Court: Creditors can’t seize IRAs

? The Supreme Court gave bankrupt Americans another layer of financial protection Monday, ruling that creditors cannot seize their Individual Retirement Accounts.

The unanimous decision shields a nest egg relied upon by millions of people.

The justices said IRAs should join pensions, 401(k)s, Social Security and other benefits tied to age, illness or disability that are afforded protection under federal bankruptcy law.

Justice Clarence Thomas, writing for the court, said a bankrupt Arkansas couple was entitled to keep more than $55,000 in retirement savings from creditors. He reasoned that IRAs are benefits tied to a person’s age under the federal statute because a tax penalty is imposed if a person makes withdrawals before age 60.

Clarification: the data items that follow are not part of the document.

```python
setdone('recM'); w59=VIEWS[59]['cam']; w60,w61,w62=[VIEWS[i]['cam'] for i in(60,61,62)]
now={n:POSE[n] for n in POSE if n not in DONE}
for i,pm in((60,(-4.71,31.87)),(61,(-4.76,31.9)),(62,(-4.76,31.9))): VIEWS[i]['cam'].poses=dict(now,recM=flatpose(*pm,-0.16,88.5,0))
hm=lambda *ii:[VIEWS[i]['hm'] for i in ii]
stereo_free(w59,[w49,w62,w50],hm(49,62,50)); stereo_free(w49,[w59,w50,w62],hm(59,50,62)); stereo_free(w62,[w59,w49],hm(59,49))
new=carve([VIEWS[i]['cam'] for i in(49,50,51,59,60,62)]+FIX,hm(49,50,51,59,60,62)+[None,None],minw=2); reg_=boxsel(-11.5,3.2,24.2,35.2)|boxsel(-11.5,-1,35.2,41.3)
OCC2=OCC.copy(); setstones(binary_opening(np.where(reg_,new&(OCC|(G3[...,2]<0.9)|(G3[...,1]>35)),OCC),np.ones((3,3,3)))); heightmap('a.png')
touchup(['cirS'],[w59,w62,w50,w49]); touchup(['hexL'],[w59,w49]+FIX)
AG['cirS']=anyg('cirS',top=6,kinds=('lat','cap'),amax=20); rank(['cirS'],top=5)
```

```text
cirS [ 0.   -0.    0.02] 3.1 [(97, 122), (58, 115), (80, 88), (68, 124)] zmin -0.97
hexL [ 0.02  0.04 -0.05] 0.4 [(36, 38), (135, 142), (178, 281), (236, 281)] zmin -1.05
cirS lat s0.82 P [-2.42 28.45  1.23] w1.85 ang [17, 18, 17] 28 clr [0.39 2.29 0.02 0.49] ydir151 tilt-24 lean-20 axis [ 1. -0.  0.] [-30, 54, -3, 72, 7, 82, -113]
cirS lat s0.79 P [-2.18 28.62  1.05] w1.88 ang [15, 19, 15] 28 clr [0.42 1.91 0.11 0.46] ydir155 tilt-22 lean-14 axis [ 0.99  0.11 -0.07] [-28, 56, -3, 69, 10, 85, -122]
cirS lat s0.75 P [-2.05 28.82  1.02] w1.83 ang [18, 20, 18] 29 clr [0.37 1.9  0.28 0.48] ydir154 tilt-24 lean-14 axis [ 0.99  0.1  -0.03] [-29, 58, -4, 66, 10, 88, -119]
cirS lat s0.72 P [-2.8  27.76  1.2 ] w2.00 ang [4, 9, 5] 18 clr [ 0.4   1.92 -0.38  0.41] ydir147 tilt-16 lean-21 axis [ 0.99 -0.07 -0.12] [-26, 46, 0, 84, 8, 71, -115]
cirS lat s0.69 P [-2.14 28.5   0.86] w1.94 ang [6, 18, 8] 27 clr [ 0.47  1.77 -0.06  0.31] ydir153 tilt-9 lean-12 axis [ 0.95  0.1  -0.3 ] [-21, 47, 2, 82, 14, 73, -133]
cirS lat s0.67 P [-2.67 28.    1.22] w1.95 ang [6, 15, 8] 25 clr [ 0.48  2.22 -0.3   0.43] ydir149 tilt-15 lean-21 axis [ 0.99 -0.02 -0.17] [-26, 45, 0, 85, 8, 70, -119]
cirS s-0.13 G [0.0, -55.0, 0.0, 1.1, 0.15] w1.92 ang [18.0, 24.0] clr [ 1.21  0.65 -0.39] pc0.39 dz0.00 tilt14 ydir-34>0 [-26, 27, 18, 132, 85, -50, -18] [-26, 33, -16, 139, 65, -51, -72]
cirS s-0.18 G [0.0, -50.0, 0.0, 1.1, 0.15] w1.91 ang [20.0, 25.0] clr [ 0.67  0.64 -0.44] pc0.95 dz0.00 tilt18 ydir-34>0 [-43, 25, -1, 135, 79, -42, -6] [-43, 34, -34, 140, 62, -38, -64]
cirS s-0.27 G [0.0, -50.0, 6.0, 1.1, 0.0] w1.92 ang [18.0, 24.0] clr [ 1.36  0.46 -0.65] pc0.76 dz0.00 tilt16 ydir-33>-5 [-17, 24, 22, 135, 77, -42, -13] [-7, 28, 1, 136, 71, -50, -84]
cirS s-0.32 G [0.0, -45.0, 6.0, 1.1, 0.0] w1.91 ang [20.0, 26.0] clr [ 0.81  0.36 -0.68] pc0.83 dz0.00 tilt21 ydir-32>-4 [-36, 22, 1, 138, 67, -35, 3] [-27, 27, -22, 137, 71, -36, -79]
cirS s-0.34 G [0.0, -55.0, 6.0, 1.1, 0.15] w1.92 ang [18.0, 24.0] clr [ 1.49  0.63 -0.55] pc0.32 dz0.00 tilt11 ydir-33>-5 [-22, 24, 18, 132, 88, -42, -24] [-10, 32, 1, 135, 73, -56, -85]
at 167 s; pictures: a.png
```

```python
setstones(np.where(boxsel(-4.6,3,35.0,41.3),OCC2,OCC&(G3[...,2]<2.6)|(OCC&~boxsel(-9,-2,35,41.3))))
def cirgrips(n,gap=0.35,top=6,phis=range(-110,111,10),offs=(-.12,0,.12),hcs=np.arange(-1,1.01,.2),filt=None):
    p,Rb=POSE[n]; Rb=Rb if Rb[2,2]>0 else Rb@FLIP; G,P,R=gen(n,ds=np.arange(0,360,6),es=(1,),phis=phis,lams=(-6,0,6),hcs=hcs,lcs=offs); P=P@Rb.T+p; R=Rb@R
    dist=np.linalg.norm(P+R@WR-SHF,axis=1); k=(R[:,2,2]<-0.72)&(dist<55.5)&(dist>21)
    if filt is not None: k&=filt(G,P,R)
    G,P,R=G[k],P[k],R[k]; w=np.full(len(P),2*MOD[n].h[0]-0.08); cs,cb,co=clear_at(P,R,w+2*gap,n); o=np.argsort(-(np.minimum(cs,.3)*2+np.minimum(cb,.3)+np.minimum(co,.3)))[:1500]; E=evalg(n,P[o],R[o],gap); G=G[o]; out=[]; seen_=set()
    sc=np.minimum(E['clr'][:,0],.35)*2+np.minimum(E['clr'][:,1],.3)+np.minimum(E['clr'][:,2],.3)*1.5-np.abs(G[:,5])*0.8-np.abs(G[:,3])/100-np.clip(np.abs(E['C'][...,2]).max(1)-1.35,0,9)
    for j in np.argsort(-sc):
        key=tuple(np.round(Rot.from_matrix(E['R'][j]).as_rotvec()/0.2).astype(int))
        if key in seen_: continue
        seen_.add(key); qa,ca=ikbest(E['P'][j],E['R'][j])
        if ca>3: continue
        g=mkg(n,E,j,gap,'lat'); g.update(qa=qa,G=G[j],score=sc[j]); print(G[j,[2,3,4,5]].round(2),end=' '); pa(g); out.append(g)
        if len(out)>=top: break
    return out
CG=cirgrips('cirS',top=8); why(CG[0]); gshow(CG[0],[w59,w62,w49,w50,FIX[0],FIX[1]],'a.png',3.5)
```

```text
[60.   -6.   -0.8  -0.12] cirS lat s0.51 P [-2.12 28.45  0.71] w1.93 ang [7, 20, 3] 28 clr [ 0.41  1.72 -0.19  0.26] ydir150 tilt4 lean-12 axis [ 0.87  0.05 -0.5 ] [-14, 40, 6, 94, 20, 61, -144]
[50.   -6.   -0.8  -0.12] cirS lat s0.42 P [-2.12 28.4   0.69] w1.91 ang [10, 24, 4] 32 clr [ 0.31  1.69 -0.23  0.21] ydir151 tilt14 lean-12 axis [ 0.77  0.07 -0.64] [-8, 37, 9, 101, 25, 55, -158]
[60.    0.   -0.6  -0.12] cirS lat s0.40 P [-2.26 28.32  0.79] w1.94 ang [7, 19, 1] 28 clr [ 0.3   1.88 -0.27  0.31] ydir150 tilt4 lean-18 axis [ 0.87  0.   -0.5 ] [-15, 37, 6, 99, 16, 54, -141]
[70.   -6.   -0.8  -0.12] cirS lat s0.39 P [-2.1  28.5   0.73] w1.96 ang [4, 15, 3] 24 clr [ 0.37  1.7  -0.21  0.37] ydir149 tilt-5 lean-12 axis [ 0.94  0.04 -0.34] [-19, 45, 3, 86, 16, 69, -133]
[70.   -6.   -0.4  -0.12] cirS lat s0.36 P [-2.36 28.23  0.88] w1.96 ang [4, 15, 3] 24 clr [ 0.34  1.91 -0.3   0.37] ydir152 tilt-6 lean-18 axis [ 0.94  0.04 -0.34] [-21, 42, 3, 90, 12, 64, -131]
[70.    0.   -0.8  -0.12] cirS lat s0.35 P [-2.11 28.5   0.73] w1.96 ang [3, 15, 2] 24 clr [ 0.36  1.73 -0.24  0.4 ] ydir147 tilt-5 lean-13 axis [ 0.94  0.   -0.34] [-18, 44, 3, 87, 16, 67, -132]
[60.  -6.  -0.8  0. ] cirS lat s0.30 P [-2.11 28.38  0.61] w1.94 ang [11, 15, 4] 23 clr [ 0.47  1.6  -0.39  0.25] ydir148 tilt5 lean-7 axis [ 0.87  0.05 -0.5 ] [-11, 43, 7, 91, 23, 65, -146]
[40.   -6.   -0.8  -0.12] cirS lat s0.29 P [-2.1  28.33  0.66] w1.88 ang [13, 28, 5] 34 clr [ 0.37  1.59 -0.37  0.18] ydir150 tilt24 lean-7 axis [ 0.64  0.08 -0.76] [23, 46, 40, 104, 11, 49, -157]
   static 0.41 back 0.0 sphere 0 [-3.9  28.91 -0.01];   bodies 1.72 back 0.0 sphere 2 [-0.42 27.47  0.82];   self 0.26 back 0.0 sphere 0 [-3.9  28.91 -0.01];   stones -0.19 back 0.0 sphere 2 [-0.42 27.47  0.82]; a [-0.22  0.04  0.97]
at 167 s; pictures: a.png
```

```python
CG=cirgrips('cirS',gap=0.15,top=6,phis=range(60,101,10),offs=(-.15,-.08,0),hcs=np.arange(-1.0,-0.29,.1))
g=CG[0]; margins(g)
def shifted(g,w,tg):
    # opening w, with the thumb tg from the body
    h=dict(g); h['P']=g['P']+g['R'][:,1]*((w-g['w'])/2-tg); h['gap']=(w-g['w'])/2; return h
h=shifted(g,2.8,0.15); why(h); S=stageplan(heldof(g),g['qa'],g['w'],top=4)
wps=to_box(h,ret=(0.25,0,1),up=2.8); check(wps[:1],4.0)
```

“That penalty erects a substantial barrier to early withdrawal,” Thomas wrote. “Funds in a typical savings account, by contrast, can be withdrawn without age-based penalty.”

The ruling affects 16 states and the District of Columbia, which do not have their own state laws protecting IRAs. The remaining 34, including Kansas, have separate state laws.

IRAs let most investors contribute up to $4,000 annually to a fund that grows tax-free until withdrawals. It is the retirement plan typically used by workers between jobs, according to AARP, the advocacy group for people older than 50.